It’s the Vietnamese staple you can’t live without: nuoc cham. This thrilling combination of fish sauce, garlic, sugar, chilli and lime juice is a perfectly balanced dipping sauce or dressing and elevates everything it touches. I personally also like to add some white vinegar (a true pantry staple, if ever there was one) for extra tang. Drizzle it on salads and vermicelli noodles, dip spring and rice paper rolls into it, dunk slices of grilled meat… it’s so addictive, quite honestly I’ve even considered bathing in it.
Try rustling up a large batch of it, then storing it in your fridge to drink, I mean, use throughout the week…
Nuoc cham recipe
Wondering how to make nuoc cham? Wonder no more…

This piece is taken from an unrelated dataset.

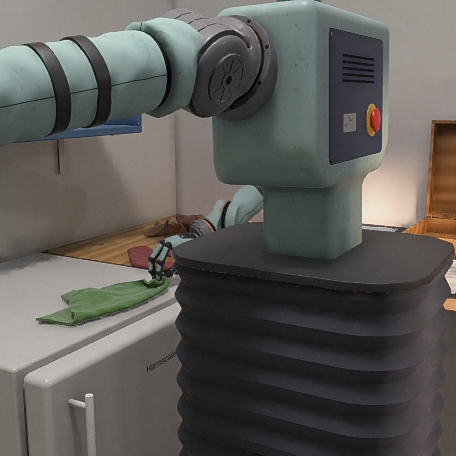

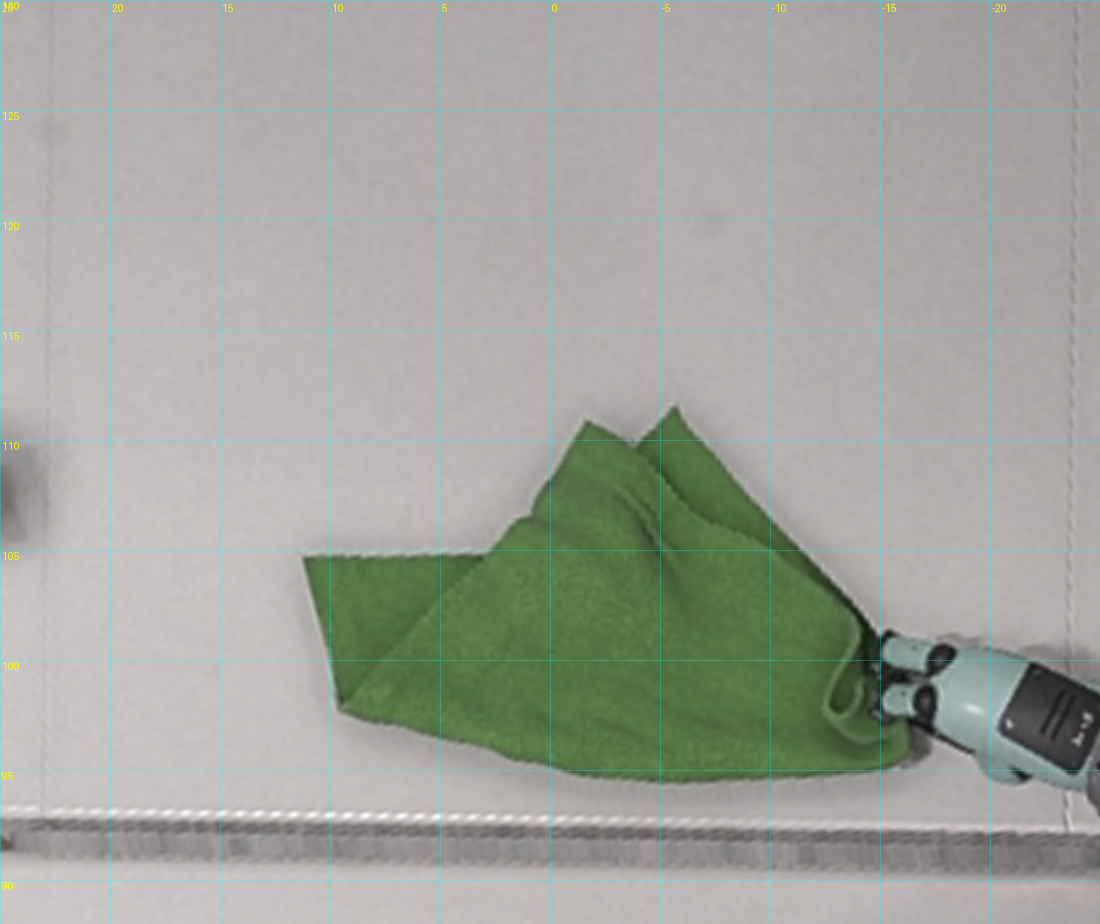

To make nuoc cham Vietnamese dipping sauce, you’ll need:
• 3 tbsp fish sauce
• 3 tbsp sugar
• 2 tbsp white vinegar
• 2 tbsp lime juice
• 1 long red chilli, finely chopped
• 2 garlic cloves, finely chopped
What to do
It’s pretty easy… just whisk all the ingredients together until the sugar has dissolved! You can also store this dressing in the fridge for up to a week.
While nuoc cham recipes can vary from region to region (some people swear by pounding the garlic and chilli in a pestle and mortar first, others like to add a little ginger to the mix), this is definitely a good basic start.
Now get ready to dip, drizzle and dunk. Enjoy!